Investidores e executivos do Brasil e do mundo acompanham com atenção as repercussões da crise econômica internacional, sobretudo quando se trata das flutuações do câmbio. Para a indústria médico-hospitalar brasileira, no entanto, a instabilidade na zona do euro e as altas e baixas do dólar ainda não terão grandes impactos em médio prazo. “Mesmo com o cenário internacional desfavorável e a possível valorização do real, as exportações devem manter o crescimento”, disse ao Portal Diagnósticoweb Paula Portugal, gerente de Projetos Internacionais da ABIMO (Associação Brasileira da Indústria de Artigos e Equipamentos Médicos, Odontológicos, Hospitalares e de Laboratórios).

 

No período de janeiro a junho de 2011, o setor de saúde brasileiro exportou mais de US$ 338 milhões, com taxa de crescimento de 8% em relação ao mesmo período do ano passado, quando foram negociados cerca de US$ 312 milhões, somando os segmentos médico-hospitalar, implantes, insumos, laboratórios, odontologia e raio-x. “Até esperávamos uma queda no volume de exportações no primeiro semestre de 2011, por conta da valorização do real”, declara Paula. A ABIMO também registrou expansão de 15% no volume de importações, passando de US$ 1,6 bilhão de janeiro a junho de 2010, para US$ 1,9 bilhão no mesmo período deste ano.

 

“A desvalorização do dólar desfavorece as exportações brasileiras, pois acarreta na perda do poder de venda dos produtos e ainda facilita a entrada de equipamentos importados, como os chineses”, avalia Pedro Rio Branco, economista e sócio da RBL Investimentos. Para o especialista, a tendência é que o dólar se mantenha valorizado pelos próximos meses, favorecendo as exportações brasileiras.

 

“Se o cenário europeu continuar incerto e os Estados Unidos conseguirem manter sua recuperação, os investidores continuarão procurando ativos seguros, como o ouro e o dólar, sendo que no Brasil a cotação deverá se manter nesses níveis devido ao grande fluxo de capital externo que entra no país contrapondo-se assim ao cenário europeu.”, analisa.

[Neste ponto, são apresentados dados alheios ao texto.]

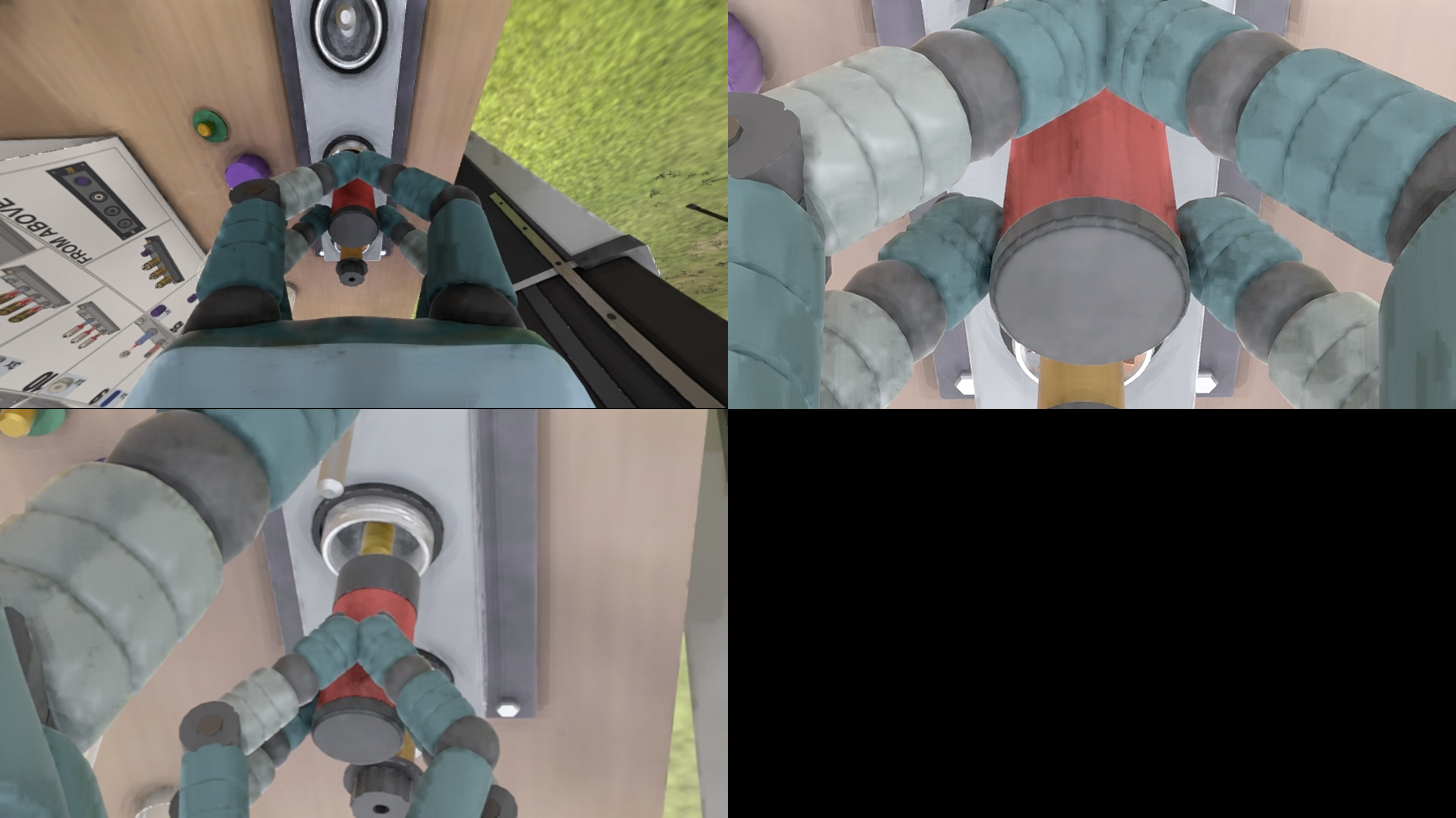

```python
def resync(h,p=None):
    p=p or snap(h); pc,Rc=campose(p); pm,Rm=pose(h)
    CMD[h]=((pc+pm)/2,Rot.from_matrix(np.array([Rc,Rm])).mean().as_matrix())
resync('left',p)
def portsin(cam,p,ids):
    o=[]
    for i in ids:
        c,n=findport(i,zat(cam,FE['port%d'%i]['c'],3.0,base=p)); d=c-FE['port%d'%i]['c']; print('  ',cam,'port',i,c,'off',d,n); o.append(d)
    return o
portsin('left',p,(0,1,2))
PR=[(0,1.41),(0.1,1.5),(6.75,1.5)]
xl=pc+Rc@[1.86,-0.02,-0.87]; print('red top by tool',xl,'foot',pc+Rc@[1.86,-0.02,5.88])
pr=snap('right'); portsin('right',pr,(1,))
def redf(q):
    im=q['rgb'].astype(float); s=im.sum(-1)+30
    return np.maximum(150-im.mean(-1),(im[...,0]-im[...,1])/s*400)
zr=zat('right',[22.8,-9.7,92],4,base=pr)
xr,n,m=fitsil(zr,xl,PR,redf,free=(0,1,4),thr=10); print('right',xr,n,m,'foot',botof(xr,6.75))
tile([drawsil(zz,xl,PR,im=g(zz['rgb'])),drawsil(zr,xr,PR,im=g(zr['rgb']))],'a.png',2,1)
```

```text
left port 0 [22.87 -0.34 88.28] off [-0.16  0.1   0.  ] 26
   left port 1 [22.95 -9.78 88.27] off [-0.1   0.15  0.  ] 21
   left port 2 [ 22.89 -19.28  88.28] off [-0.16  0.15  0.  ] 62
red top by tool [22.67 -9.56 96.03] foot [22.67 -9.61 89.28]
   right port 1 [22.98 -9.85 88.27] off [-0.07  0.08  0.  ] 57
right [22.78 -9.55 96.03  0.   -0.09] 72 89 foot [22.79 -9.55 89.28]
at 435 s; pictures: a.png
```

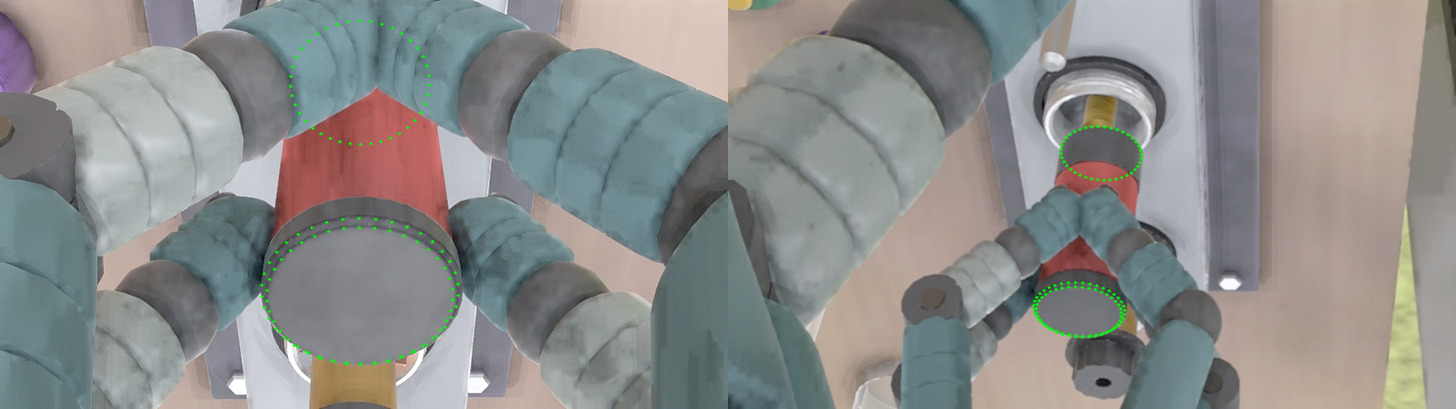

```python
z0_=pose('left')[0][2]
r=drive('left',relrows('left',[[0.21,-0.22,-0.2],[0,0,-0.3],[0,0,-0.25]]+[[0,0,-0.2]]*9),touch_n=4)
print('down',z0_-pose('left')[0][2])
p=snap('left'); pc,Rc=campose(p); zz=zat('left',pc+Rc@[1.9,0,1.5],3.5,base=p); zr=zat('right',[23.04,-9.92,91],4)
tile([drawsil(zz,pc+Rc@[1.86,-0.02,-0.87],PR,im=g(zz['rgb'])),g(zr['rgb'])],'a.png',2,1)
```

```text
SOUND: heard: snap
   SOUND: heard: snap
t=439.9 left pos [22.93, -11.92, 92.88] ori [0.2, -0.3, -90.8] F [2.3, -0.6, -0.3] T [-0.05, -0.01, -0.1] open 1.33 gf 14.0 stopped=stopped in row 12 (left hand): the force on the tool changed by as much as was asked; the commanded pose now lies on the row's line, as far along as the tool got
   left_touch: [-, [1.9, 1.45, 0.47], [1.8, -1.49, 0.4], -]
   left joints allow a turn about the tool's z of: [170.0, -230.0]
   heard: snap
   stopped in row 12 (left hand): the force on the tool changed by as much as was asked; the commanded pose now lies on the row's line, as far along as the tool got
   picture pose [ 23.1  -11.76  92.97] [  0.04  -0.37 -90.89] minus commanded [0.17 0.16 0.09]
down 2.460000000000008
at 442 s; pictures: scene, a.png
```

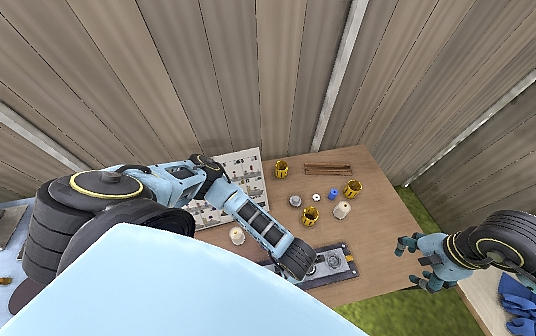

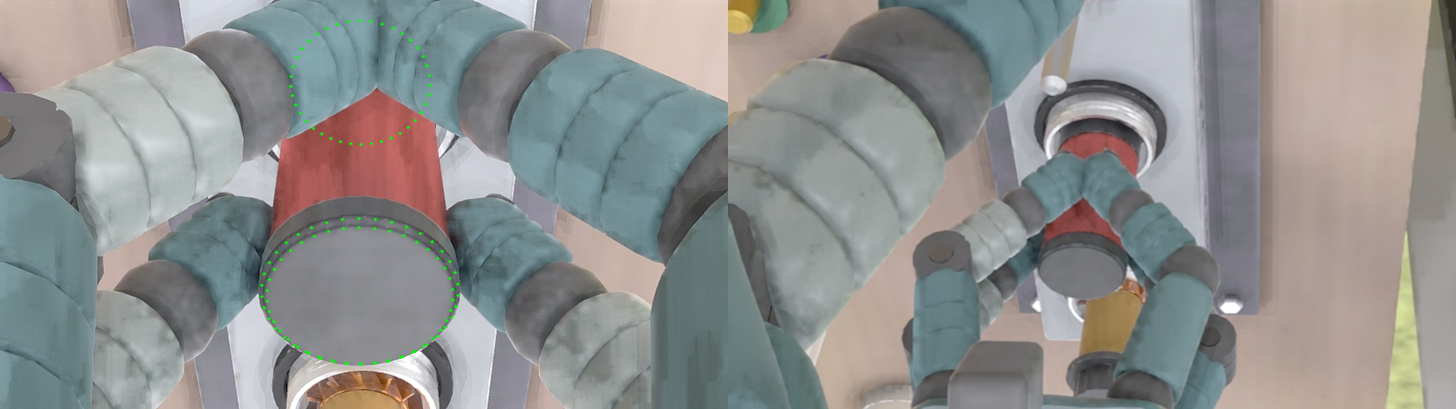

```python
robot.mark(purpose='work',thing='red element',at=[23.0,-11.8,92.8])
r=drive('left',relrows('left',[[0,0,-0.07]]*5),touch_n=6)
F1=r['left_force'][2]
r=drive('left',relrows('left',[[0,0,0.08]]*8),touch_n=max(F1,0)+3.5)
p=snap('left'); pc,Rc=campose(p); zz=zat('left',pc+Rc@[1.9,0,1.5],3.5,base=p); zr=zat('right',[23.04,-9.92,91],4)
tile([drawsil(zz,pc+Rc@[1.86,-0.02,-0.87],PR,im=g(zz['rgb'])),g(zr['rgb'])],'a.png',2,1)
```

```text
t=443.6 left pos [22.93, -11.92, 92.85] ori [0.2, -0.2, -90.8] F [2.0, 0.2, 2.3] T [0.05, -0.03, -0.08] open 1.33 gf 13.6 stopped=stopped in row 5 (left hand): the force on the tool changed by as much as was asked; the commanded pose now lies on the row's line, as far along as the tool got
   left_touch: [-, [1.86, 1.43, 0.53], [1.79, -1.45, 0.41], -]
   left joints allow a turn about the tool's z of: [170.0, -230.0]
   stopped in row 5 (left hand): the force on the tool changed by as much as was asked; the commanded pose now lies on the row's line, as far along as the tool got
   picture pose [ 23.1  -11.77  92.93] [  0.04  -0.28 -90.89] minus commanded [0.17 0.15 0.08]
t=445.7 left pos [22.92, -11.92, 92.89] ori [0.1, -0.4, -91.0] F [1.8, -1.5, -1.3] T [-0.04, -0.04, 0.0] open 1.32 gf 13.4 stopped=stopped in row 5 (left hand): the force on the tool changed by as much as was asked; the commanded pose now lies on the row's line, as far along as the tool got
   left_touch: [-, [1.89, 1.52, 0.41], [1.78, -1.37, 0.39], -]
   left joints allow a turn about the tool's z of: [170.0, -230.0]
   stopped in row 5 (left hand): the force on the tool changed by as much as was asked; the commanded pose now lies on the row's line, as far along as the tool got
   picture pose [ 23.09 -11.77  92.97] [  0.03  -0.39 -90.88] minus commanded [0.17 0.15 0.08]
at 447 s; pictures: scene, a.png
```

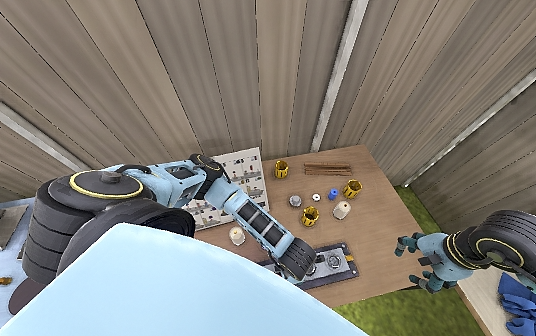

A cotação para o dólar futuro com vencimento em dezembro atinge R$ 1,79. Por outro lado, para os empresários que pretendem importar equipamentos médico-hospitalares, a tendência de valorização do dólar representa compra de produtos mais caros.

 

A crise da dívida da zona do euro, por sua vez, também não representa ameaças para as exportações da indústria médico-hospitalar brasileira. “A instabilidade do euro não interfere, pois as negociações são feitas em dólar mesmo para os países europeus”, afirma Paula Portugal. Em 2010, o maior volume de exportações do Brasil foram para Estados Unidos, Argentina, Venezuela, México e Colômbia. Apenas Bélgica (7º) e Alemanha (9º) figuram na lista dos dez primeiros países que mais importam da indústria brasileira. “A instabilidade do euro e o momento de contenção vivido pela Europa representam uma grande oportunidade de expansão dos negócios, pois temos uma excelente relação custo x benefício para oferecer”, completa.